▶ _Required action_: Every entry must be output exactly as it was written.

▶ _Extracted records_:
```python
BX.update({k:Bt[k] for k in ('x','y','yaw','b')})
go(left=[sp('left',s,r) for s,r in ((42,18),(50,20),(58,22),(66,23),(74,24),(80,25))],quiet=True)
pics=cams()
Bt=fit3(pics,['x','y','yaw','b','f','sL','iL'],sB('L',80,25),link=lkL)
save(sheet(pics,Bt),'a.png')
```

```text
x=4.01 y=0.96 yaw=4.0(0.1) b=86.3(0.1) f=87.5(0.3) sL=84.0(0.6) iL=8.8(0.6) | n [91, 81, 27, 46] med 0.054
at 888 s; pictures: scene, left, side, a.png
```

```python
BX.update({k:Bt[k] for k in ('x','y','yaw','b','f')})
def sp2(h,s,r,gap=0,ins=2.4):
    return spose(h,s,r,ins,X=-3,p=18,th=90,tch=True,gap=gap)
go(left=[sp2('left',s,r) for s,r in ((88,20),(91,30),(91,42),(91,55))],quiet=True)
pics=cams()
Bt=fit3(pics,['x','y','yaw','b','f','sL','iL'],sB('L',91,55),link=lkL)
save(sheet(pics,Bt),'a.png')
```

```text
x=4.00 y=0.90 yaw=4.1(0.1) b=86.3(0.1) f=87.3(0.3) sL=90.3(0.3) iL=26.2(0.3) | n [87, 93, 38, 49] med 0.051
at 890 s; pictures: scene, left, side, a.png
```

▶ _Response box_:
```python
BX.update({k:Bt[k] for k in ('x','y','yaw','b')})
go(left=[sp('left',s,r) for s,r in ((42,18),(50,20),(58,22),(66,23),(74,24),(80,25))],quiet=True)
pics=cams()
Bt=fit3(pics,['x','y','yaw','b','f','sL','iL'],sB('L',80,25),link=lkL)
save(sheet(pics,Bt),'a.png')
```

```text
x=4.01 y=0.96 yaw=4.0(0.1) b=86.3(0.1) f=87.5(0.3) sL=84.0(0.6) iL=8.8(0.6) | n [91, 81, 27, 46] med 0.054
at 888 s; pictures: scene, left, side, a.png
```

```python
BX.update({k:Bt[k] for k in ('x','y','yaw','b','f')})
def sp2(h,s,r,gap=0,ins=2.4):
    return spose(h,s,r,ins,X=-3,p=18,th=90,tch=True,gap=gap)
go(left=[sp2('left',s,r) for s,r in ((88,20),(91,30),(91,42),(91,55))],quiet=True)
pics=cams()
Bt=fit3(pics,['x','y','yaw','b','f','sL','iL'],sB('L',91,55),link=lkL)
save(sheet(pics,Bt),'a.png')
```

```text
x=4.00 y=0.90 yaw=4.1(0.1) b=86.3(0.1) f=87.3(0.3) sL=90.3(0.3) iL=26.2(0.3) | n [87, 93, 38, 49] med 0.051
at 890 s; pictures: scene, left, side, a.png
```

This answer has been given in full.